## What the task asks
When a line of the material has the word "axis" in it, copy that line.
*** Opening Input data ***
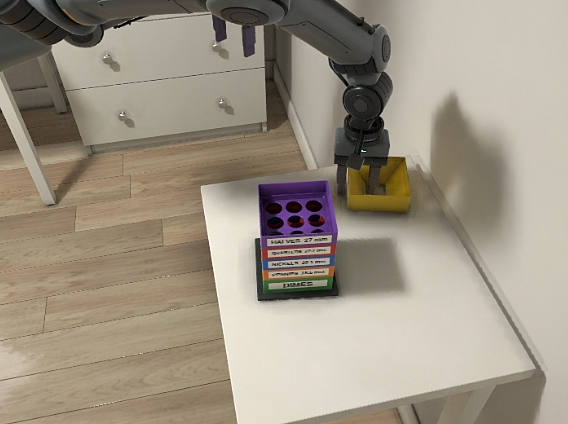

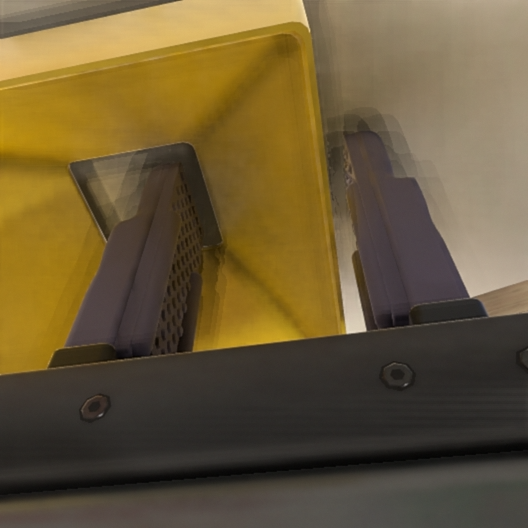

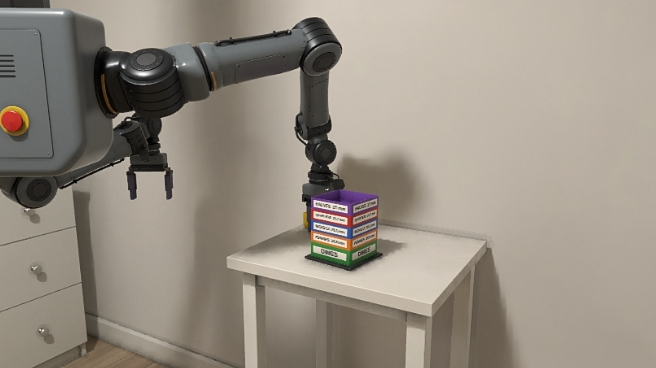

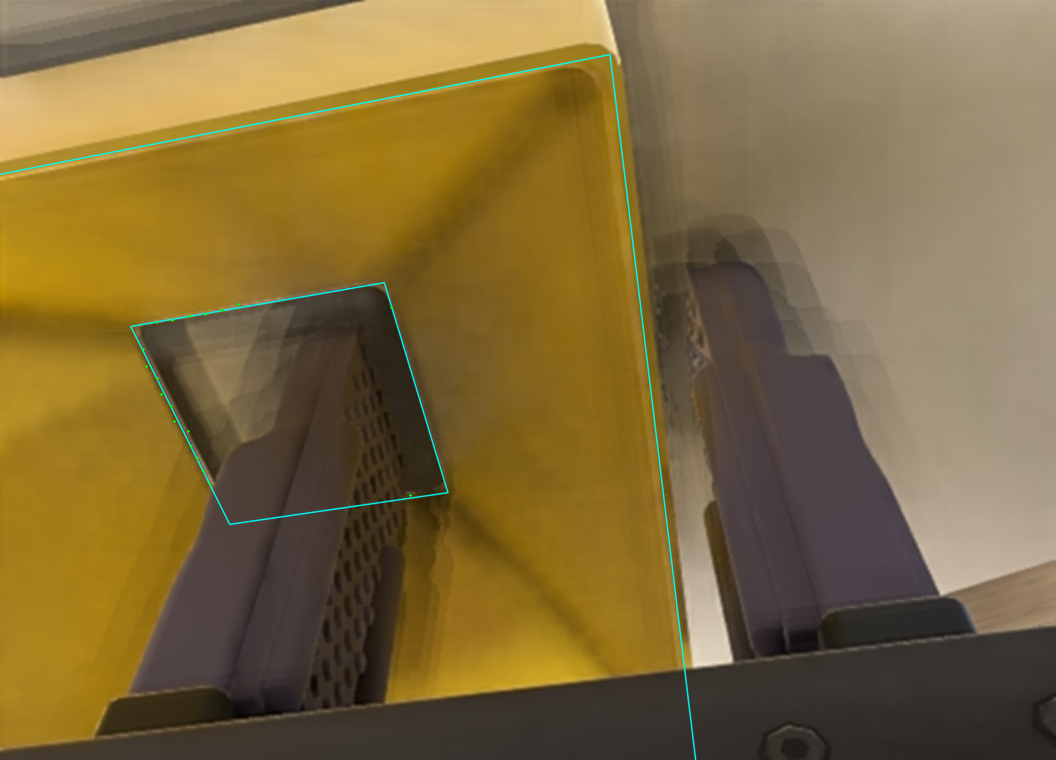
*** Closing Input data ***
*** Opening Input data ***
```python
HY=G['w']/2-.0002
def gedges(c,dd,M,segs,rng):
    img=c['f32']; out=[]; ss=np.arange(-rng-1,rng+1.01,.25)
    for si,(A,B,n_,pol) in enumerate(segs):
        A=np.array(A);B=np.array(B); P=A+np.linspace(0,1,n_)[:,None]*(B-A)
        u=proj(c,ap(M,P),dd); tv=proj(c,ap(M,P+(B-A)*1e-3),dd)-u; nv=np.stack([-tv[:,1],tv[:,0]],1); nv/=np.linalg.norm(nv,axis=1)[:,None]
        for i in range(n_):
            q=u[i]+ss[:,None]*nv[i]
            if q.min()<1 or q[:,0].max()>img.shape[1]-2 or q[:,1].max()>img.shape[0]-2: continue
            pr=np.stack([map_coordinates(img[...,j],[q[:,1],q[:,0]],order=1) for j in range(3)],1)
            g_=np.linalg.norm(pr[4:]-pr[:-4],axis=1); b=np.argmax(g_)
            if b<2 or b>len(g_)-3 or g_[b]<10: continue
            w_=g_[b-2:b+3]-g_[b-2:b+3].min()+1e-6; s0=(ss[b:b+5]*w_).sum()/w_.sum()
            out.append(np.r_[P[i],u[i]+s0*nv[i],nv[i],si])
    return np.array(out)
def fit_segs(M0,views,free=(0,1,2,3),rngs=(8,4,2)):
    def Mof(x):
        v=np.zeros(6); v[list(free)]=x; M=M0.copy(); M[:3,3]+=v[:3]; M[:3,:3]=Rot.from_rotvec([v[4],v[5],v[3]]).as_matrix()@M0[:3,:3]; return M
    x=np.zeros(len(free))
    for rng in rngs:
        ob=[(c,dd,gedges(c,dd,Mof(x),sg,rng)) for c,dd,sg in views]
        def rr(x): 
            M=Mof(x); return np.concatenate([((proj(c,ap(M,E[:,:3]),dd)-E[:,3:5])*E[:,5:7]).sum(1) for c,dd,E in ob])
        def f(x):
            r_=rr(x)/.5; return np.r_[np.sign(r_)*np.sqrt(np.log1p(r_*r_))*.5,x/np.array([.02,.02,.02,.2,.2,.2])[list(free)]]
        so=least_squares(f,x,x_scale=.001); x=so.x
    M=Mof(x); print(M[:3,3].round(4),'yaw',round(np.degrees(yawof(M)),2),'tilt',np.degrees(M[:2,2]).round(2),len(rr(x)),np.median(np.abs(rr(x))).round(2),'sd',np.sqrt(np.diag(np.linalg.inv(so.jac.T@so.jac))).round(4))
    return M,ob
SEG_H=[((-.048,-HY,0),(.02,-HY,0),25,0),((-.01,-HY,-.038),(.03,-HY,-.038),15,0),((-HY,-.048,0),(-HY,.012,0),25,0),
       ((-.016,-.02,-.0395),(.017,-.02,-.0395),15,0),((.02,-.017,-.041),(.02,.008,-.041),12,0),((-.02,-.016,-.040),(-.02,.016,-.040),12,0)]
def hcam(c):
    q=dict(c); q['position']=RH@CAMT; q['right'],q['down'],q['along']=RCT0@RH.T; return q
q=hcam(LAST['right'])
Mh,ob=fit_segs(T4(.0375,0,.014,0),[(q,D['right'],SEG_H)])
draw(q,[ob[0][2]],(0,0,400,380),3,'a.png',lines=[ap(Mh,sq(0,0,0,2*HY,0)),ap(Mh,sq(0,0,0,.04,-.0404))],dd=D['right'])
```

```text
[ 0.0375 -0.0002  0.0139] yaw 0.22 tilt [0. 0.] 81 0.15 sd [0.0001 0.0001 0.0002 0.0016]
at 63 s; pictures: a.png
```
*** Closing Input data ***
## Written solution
        u=proj(c,ap(M,P),dd); tv=proj(c,ap(M,P+(B-A)*1e-3),dd)-u; nv=np.stack([-tv[:,1],tv[:,0]],1); nv/=np.linalg.norm(nv,axis=1)[:,None]
            g_=np.linalg.norm(pr[4:]-pr[:-4],axis=1); b=np.argmax(g_)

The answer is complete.